MOVE FAST AND BREAK THINGS

How Facebook, Google, and Amazon Cornered Culture and Undermined Democracy

by Jonathan Taplin

Pub Date: April 18th, 2017
ISBN: 978-0-316-27577-4
Publisher: Little, Brown

When American representative democracy collapses, blame it on Facebook.

The internet can be used for immoral purposes, writes tech pioneer Taplin, director emeritus of USC’s Annenberg Innovation Lab, from selling drugs and pornography to enabling the piracy of intellectual property. It can also be used to do good, enhancing the economies of remote places by linking them to the world. But if it is largely amoral, that, by Taplin’s account, owes little to those who are making fortunes on the Web by controlling and selling information and ransoming eyeballs. Among Taplin’s heavies are Facebook, Google, and PayPal, as exemplified by founders and executives Mark Zuckerberg, Larry Page, and Peter Thiel, the last of whom emerges as a kind of dark lord of the Hobbesian, libertarian internet (a characterization echoed by other observers). Google enables piracy, guiding readers to sites where albums and movies can be downloaded. Though hiding behind a do-no-evil mantra, Google could simply stop listing pirate sites just as it stopped listing illegal drug sites—“after it paid a $500 million fine for linking” to them. What does all this have to do with democracy? For one thing, it promotes inequality—and, as Taplin notes, with Robert Bork’s “protrust” view of antitrust laws now dominant in legal and governmental circles, monopolies are often encouraged rather than prohibited. For another, it narrows choice despite the seemingly endless offerings of Amazon, Wal-Mart, et al.
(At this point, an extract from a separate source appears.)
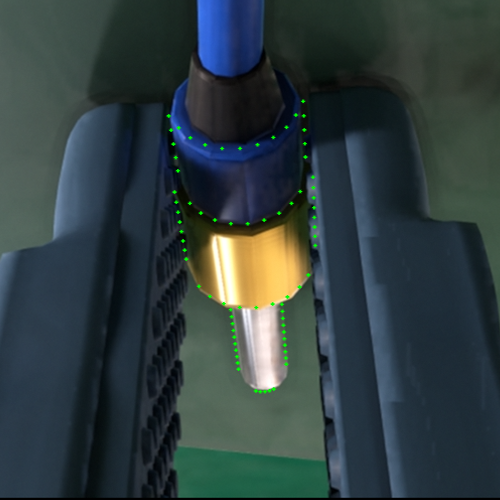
The author offers a modest program of resistance, among whose planks is the interesting notion that creators, especially musicians, would do well to follow the Sunkist model, forming cooperatives to control their works just as citrus growers banded together in common interest. “I have no illusion that the existing business structures of cultural marketing will go away,” he writes, “but my hope is that we can build a parallel structure that will benefit all creators.”

A powerful argument for reducing inequality and revolutionizing how we use the Web for the benefit of the many rather than the few.